Big SVR mortgage price gap: The cheapest and most expensive lenders on the market
The UK’s 15 largest high street banks and building societies charge between 6.79% and 9.49% on their SVRs, showing the big difference in cost for borrowers.
There are currently 679,000 borrowers on their provider’s SVR, while 800,000 fixed-deals are set to end in the second half of this year. As such, it’s important to know what you’ll pay if you roll off an introductory mortgage deal onto an SVR so you can budget accordingly, according to TotallyMoney and Moneycomms who compiled the data.
They found that a number of lenders charge SVRs which are significantly higher than the Bank of England (BoE)’s base rate which currency sits at 5.25%, following 14 successive rate rises. However, it is expected to increase further this week.

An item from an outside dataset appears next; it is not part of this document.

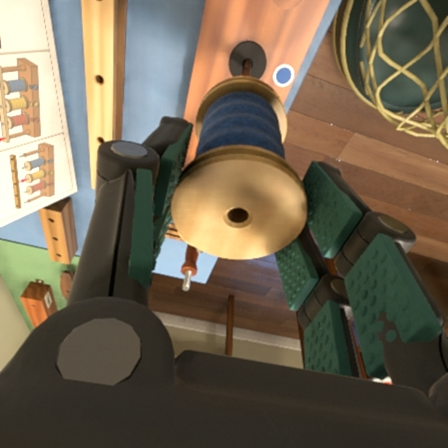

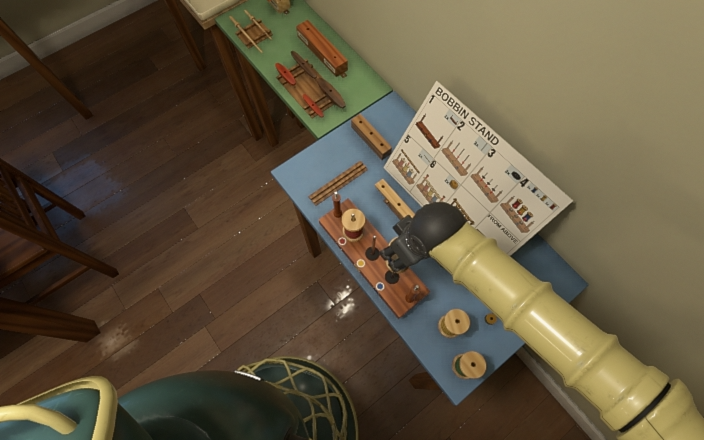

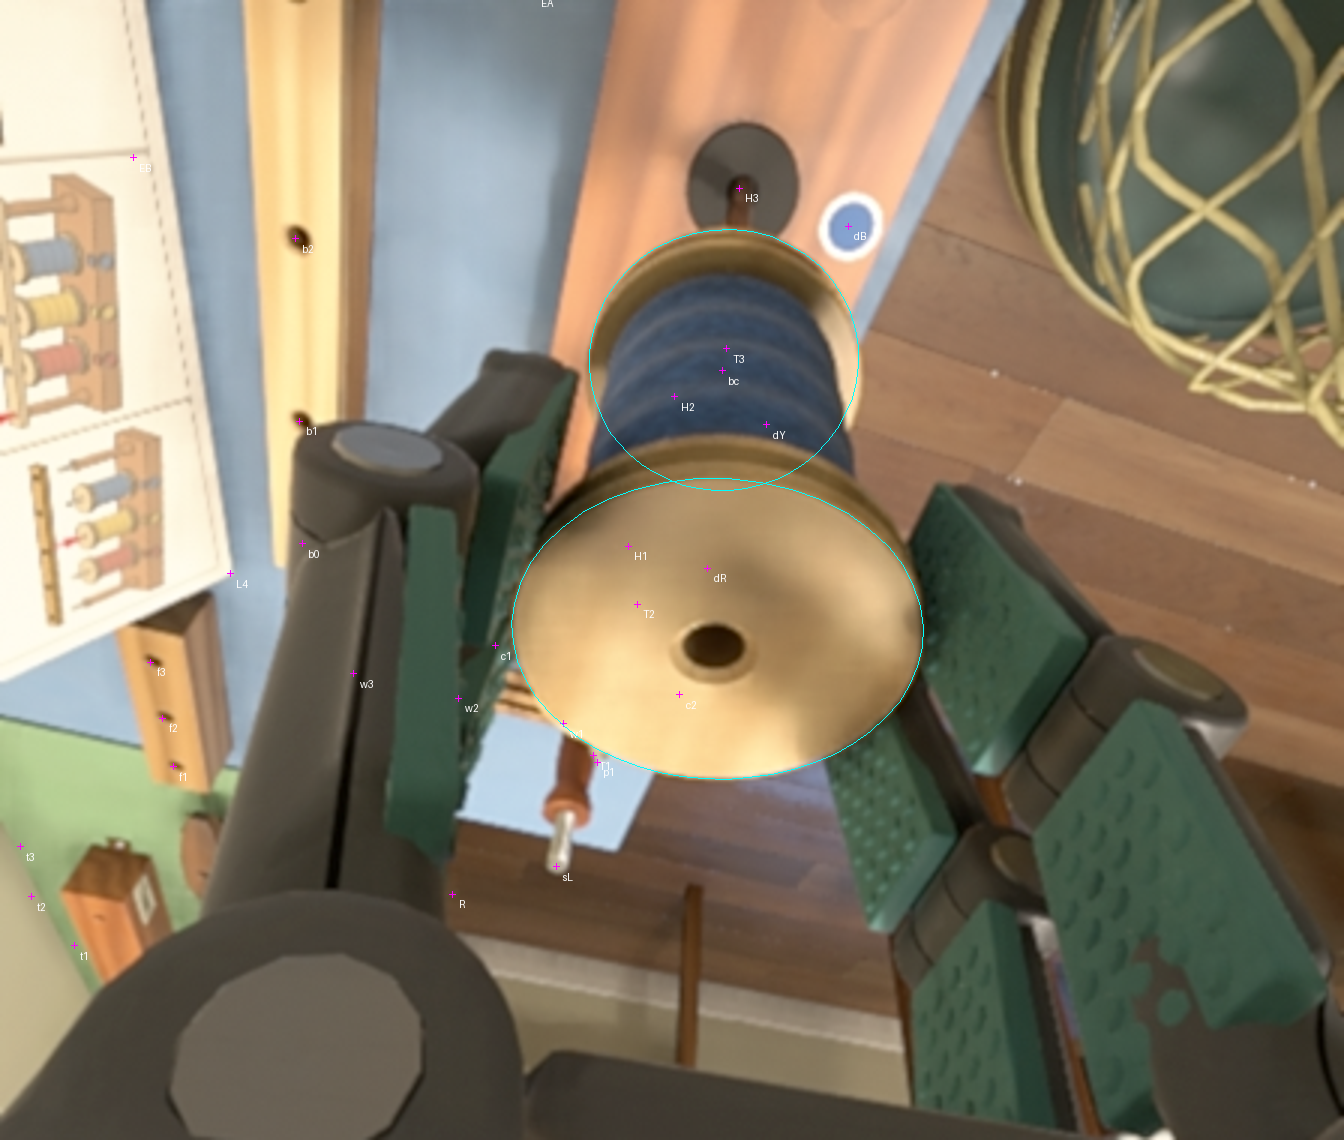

They are also higher than the average two-year fixed rate mortgage at 6.70%. But there is a lot of variation between the rates charged by the 15 biggest lenders. The big high street banks dominate the table of the most expensive SVRs, while many building societies have passed on lower hikes to customers.
It comes as major lenders have also been accused of passing on mortgage rate hikes quickly to borrowers but not increasing rates on savings accounts at the same pace.
Virgin Money charging the highest rates
Virgin Money charges the highest rate of 9.49% on its SVR, the data revealed. A Virgin Money spokesperson told YourMoney.com: “We consider our savers and borrowers when setting interest rates and look to provide a fair and balanced outcome for both. The vast majority of our mortgage book is on a fixed rate product and only 2.5% is on residential SVR, with the price reflecting the temporary nature of the product and its volatility.”
Skipton Building Society was revealed to charge the smallest amount of the 15 lenders at 6.79%.
Metro Bank charges the second-highest amount, at 8.75%, while Barclays, Lloyds, and TSB all charge 8.74%.
Leeds BS and Yorkshire BS both charge 8.24%, followed by Co-Op Bank at 8.12%, Bank of Ireland (8.04%), Nationwide BS (7.99%), NatWest (7.74%), Santander (7.50%), Coventry BS (7.49%), and HSBC (6.99%).
Bank of England base rate rises
Lenders can decide how much to put an SVR up by and while some have passed on the full rate rises charged by the BoE since its rate hiking cycle started in December 2021, some have decided to pass on smaller rate hikes to customers.
Five lenders – Lloyds, Barclays, Virgin Money, TSB and Metro – have added the full 5.15% onto their SVR. But some building societies have added a much smaller amount with Skipton BS adding 2.15%, Leeds BS 2.95%, and Coventry BS addin 3%.
Alastair Douglas, CEO of TotallyMoney, said: “Anybody rolling off their introductory offer, and onto a SVR will be in for a real shock when they find out that their monthly mortgage repayments could be doubling. So if you’re not sure when your deal’s coming to an end, double check so you budget accordingly.
“Those struggling to keep up must get in touch with their lender as soon as possible. New rules mean banks must act in the best interest of their customers and provide flexibility — whether this means reducing monthly payments, or letting customers extend the term of their agreement. It’s free to do, and it won’t impact your credit score.
“With mortgages being such complex products, not knowing what rate you’ll be put on can only add to the confusion. Meanwhile, those looking to remortgage can suddenly find the offer they were about to take out suddenly disappears.”